About: Purchasing Manager Index (PMI) and It’s significance
Headline : Manufacturing PMI improves
- The Nikkei India Manufacturing Purchasing Managers’ Index rose in November from October, indicating an increase in manufacturing activity November.
About: Purchasing Manager Index (PMI)
- The Nikkei India Manufacturing PMI is based on data compiled from monthly survey responses by purchasing managers in more than 400 manufacturing companies, on various factors that represent demand conditions.
- PMI measures activity at the purchasing or input stage. It is very different from industrial production which is indicative of actual production. For example, the Index of Industrial Production (IIP) measures output
- The PMI is constructed separately for manufacturing and services sector, but the manufacturing sector holds more importance.
- PMI does not capture informal sector activity.
- The Index is considered as an indicator of the economic health and investor sentiment about the manufacturing sector.
- PMI is also the earliest indicator of manufacturing activity and economic health, as the manufacturing PMI report for any given month comes out without any delay – either on the last day of that month or on the first day of the next month.
How it is captured:
- The PMI is derived from survey responses from purchasing managers to a a series of qualitative questions.

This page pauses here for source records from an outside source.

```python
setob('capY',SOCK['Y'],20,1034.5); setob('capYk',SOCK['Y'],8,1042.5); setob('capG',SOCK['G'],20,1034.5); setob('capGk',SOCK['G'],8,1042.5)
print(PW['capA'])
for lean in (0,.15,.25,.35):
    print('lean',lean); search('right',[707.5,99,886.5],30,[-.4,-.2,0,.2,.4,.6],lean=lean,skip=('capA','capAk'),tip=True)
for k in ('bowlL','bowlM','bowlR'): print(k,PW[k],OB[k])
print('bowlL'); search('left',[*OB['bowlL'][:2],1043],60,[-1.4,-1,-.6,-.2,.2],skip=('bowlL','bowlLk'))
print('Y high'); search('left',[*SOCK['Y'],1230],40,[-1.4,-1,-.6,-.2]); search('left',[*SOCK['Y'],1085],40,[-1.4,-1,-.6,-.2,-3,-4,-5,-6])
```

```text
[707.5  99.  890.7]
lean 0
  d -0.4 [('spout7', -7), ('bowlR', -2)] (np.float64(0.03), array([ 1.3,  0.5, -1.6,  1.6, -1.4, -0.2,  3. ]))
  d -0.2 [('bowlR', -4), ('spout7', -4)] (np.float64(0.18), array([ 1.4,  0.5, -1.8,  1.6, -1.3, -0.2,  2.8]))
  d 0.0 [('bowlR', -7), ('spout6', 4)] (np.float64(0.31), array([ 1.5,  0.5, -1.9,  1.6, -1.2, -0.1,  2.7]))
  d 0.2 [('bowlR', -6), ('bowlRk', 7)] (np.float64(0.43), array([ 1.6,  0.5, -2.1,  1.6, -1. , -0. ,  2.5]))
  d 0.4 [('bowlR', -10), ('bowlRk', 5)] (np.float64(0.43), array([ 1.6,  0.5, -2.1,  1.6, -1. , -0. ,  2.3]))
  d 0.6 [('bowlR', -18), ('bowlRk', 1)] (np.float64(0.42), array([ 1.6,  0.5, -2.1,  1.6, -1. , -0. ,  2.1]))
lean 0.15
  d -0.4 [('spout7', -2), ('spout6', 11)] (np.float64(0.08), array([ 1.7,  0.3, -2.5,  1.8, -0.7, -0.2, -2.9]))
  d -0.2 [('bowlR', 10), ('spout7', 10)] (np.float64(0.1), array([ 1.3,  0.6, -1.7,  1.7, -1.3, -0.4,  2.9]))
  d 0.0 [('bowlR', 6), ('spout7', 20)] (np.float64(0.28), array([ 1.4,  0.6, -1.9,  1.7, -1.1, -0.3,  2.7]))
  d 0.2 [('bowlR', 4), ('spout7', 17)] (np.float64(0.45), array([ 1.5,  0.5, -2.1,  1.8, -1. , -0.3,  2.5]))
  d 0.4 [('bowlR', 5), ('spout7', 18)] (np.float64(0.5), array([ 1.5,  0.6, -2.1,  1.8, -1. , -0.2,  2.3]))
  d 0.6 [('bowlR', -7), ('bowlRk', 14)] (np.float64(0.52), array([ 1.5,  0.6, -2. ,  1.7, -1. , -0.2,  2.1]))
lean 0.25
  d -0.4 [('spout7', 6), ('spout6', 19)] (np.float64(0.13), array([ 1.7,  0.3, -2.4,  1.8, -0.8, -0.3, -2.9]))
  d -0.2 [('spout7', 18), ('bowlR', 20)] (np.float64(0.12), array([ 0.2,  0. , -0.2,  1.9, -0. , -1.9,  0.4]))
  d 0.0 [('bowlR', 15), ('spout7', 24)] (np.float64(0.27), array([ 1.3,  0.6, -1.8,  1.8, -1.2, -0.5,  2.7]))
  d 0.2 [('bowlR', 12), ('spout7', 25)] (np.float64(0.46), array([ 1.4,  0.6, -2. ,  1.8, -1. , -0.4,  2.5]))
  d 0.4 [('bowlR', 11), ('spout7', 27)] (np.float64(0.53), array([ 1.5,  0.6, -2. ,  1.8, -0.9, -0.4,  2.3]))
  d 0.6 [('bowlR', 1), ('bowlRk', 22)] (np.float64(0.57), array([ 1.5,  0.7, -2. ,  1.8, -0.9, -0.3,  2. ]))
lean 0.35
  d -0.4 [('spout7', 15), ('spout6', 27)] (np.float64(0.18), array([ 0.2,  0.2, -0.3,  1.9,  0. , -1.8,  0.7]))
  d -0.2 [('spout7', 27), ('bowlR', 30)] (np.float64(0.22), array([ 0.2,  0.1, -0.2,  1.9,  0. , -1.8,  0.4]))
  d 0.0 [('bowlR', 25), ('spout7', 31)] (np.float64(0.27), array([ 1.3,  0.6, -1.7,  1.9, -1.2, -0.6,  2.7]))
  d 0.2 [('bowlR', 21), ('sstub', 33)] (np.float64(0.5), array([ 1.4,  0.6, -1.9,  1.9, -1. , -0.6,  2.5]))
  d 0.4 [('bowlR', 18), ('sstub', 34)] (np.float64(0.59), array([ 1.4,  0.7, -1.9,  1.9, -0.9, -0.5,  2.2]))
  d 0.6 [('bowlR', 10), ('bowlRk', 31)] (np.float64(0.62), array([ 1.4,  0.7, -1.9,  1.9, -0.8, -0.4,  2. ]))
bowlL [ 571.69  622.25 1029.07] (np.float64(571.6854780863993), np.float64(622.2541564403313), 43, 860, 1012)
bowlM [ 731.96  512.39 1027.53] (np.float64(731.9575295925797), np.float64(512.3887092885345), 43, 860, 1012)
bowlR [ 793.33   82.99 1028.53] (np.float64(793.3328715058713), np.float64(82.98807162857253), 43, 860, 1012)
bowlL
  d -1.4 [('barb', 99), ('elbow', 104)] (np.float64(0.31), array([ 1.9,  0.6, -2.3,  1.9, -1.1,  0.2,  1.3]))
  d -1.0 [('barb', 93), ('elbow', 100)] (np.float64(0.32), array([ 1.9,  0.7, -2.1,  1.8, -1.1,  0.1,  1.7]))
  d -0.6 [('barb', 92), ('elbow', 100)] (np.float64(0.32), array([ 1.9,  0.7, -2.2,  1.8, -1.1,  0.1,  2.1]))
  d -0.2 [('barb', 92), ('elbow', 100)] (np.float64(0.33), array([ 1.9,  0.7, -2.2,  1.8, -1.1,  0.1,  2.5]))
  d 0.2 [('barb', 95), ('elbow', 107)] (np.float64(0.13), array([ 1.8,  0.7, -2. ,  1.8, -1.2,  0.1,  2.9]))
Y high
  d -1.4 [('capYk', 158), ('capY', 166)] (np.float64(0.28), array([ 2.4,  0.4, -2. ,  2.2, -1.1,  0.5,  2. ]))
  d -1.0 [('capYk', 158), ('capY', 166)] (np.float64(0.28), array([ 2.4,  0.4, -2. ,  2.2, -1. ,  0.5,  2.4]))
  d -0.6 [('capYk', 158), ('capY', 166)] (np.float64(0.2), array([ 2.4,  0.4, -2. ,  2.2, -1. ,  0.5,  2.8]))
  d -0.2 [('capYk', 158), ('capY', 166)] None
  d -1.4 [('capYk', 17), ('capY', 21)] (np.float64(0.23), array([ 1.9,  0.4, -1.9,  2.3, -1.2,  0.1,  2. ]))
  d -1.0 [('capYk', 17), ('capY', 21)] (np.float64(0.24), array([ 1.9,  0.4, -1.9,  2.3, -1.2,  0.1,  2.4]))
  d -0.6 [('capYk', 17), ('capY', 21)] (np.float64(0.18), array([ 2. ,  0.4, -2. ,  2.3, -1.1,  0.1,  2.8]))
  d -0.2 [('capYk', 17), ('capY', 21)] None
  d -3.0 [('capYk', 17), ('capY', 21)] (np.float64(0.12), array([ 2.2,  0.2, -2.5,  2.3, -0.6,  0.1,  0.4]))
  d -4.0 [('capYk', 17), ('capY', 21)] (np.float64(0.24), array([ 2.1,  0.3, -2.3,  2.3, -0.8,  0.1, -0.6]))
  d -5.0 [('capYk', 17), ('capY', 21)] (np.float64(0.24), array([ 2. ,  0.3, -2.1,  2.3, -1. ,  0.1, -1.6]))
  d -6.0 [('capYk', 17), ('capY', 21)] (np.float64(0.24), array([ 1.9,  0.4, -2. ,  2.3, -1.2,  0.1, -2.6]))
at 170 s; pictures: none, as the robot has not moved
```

- PMI is composite index based on five individual sub-indices:
- New orders
- Suppliers’ delivery times
- Stock of items purchased
Reading the PMI:
- A figure above 50 denotes expansion in business activity and anything below 50 denotes contraction.
- Higher is the difference from this mid-point, greater is the expansion or contraction.
- The rate of expansion can also be judged by comparing the PMI with that of the previous month data. If the figure is higher than the previous month’s then the economy is expanding at a faster rate. If it is lower than the previous month then it is growing at a lower rate.
- The October Nikkei India Manufacturing Purchasing Managers’ Index, at 50.6, was a two-year low.
- Now, in November, the Index rose to 51.2. In comparision, the survey average is 53.8.
- This indicates that, although business conditions in the Indian manufacturing sector improved in November, the upturn remained subdued compared to earlier in the year and the survey history.
- The rates of expansion in factory orders, production and exports remained far away from those recorded at the start of 2019. Subdued underlying demand is being seen as a major reason for this.
Performance of sub-indices:
- Good: The Index rise was driven by a modest increase in the growth of new orders and production.
- Bad: On the other hand, it was concerning that firms shed jobs (for the first time in 20 months) and continued to reduce input buying.
- The consumer goods segment growth mainly propped up the growth in the overall manufacturing sector.
- The intermediate goods segment also returned to expansion.
- However, the capital goods segment reported a deterioration in the operating conditions.